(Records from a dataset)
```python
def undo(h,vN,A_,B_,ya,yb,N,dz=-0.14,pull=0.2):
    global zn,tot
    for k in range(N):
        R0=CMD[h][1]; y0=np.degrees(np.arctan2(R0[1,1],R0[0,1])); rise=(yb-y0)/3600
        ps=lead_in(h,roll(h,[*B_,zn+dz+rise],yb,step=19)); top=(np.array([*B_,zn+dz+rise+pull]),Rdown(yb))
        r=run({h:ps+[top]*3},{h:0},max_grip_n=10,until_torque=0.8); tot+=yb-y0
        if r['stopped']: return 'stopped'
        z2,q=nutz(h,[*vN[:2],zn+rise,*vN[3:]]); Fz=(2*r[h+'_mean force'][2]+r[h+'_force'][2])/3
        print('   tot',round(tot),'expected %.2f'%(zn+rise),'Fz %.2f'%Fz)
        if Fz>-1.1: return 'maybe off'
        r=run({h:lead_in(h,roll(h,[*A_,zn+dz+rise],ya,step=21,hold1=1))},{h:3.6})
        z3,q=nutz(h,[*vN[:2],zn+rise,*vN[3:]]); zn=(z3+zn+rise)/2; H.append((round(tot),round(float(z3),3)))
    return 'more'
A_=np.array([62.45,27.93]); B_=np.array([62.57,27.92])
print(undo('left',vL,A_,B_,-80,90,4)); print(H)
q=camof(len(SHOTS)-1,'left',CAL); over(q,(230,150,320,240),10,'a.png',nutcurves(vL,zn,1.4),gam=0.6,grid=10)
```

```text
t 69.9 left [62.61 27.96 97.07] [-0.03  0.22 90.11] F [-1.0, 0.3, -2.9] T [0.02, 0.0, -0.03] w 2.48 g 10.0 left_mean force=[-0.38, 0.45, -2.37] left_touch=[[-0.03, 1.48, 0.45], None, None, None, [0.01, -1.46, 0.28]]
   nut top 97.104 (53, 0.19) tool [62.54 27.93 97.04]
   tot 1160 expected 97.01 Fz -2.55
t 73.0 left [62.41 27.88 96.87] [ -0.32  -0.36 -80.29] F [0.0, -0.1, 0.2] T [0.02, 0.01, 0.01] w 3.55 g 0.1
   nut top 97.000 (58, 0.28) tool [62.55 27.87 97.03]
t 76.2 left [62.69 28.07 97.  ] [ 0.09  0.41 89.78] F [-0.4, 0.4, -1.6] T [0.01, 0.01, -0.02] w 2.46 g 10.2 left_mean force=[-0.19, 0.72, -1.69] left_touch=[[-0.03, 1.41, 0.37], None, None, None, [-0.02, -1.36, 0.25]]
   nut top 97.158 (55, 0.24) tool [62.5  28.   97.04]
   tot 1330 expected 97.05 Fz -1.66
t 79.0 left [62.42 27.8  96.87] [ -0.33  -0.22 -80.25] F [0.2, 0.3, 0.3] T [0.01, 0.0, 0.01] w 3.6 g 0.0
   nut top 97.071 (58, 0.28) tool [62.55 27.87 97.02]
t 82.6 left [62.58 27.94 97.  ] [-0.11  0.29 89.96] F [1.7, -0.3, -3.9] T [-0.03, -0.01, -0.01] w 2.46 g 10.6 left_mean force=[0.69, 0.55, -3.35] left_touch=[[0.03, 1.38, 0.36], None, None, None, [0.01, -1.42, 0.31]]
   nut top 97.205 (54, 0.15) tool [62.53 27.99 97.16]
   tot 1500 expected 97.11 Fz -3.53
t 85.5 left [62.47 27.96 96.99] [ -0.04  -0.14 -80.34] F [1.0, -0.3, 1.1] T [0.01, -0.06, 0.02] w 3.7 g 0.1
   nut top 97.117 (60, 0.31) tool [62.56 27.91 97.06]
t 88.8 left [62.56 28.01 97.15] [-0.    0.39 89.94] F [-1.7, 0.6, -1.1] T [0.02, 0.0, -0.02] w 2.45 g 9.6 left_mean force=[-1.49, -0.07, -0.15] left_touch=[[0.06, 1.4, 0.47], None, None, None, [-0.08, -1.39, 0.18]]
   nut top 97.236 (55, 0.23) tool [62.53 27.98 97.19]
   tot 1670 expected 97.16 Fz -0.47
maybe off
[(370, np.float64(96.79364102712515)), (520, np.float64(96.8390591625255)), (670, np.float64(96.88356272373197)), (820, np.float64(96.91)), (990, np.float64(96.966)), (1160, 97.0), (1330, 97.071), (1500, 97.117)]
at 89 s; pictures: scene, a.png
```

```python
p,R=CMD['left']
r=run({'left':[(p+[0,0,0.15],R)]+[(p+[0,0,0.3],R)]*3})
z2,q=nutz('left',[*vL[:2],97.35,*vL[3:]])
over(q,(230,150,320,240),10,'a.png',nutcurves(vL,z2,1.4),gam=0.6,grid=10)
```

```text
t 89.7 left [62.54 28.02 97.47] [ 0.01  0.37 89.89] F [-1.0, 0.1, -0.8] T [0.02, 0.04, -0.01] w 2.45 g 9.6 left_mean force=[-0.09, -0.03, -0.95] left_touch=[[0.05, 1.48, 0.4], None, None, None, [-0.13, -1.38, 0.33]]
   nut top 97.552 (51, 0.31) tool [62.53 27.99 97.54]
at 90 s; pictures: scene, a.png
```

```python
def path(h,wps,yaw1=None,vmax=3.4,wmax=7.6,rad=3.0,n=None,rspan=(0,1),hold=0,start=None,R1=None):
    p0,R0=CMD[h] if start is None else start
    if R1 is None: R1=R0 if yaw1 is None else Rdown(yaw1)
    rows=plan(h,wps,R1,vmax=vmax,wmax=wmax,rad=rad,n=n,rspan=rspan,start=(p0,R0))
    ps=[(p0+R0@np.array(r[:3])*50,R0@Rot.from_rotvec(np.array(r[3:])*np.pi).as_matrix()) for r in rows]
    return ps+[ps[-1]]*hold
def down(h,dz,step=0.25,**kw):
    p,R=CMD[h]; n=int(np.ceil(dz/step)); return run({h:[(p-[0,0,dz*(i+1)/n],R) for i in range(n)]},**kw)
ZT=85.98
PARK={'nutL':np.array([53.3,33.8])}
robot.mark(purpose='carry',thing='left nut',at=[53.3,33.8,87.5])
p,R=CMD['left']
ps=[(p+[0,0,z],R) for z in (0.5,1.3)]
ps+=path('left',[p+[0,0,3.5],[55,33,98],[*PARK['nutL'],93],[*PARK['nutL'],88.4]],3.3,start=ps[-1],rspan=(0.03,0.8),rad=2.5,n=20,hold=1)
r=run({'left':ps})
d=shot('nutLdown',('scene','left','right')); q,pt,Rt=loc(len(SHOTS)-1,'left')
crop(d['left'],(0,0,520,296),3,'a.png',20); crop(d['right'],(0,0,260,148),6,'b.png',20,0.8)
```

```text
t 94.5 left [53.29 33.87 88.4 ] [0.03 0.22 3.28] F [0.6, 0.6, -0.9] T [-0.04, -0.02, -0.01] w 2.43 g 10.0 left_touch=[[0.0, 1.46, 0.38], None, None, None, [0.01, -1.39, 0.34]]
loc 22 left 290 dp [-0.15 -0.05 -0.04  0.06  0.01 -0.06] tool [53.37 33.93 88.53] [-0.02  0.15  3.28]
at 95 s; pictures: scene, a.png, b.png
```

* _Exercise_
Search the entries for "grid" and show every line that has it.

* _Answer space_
q=camof(len(SHOTS)-1,'left',CAL); over(q,(230,150,320,240),10,'a.png',nutcurves(vL,zn,1.4),gam=0.6,grid=10)
over(q,(230,150,320,240),10,'a.png',nutcurves(vL,z2,1.4),gam=0.6,grid=10)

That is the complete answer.